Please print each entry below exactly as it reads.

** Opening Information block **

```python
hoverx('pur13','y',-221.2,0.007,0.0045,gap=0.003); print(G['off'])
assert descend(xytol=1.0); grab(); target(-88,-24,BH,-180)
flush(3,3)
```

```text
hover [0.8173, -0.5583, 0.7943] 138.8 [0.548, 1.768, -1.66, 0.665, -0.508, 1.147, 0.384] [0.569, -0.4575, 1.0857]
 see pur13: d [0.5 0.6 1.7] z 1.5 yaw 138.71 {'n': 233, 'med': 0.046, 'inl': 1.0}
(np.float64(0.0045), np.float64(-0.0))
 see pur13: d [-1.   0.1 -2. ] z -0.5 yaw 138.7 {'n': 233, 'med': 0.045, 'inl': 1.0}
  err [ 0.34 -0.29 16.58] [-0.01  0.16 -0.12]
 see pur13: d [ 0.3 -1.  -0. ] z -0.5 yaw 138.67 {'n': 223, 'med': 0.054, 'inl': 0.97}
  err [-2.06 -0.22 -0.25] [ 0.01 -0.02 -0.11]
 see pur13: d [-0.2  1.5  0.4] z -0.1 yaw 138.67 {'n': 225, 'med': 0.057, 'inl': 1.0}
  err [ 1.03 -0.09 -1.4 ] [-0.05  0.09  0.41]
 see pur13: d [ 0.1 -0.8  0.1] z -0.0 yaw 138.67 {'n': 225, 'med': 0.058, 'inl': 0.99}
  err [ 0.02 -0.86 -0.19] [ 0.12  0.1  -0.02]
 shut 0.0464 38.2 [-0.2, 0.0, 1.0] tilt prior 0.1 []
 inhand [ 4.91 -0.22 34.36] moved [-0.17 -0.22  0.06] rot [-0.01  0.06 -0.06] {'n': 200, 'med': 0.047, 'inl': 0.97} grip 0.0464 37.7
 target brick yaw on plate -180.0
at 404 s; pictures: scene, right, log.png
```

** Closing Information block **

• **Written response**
```python
hoverx('pur13','y',-221.2,0.007,0.0045,gap=0.003); print(G['off'])
assert descend(xytol=1.0); grab(); target(-88,-24,BH,-180)
flush(3,3)
```

```text
hover [0.8173, -0.5583, 0.7943] 138.8 [0.548, 1.768, -1.66, 0.665, -0.508, 1.147, 0.384] [0.569, -0.4575, 1.0857]
 see pur13: d [0.5 0.6 1.7] z 1.5 yaw 138.71 {'n': 233, 'med': 0.046, 'inl': 1.0}
(np.float64(0.0045), np.float64(-0.0))
 see pur13: d [-1.   0.1 -2. ] z -0.5 yaw 138.7 {'n': 233, 'med': 0.045, 'inl': 1.0}
  err [ 0.34 -0.29 16.58] [-0.01  0.16 -0.12]
 see pur13: d [ 0.3 -1.  -0. ] z -0.5 yaw 138.67 {'n': 223, 'med': 0.054, 'inl': 0.97}
  err [-2.06 -0.22 -0.25] [ 0.01 -0.02 -0.11]
 see pur13: d [-0.2  1.5  0.4] z -0.1 yaw 138.67 {'n': 225, 'med': 0.057, 'inl': 1.0}
  err [ 1.03 -0.09 -1.4 ] [-0.05  0.09  0.41]
 see pur13: d [ 0.1 -0.8  0.1] z -0.0 yaw 138.67 {'n': 225, 'med': 0.058, 'inl': 0.99}
  err [ 0.02 -0.86 -0.19] [ 0.12  0.1  -0.02]
 shut 0.0464 38.2 [-0.2, 0.0, 1.0] tilt prior 0.1 []
 inhand [ 4.91 -0.22 34.36] moved [-0.17 -0.22  0.06] rot [-0.01  0.06 -0.06] {'n': 200, 'med': 0.047, 'inl': 0.97} grip 0.0464 37.7
 target brick yaw on plate -180.0
at 404 s; pictures: scene, right, log.png
```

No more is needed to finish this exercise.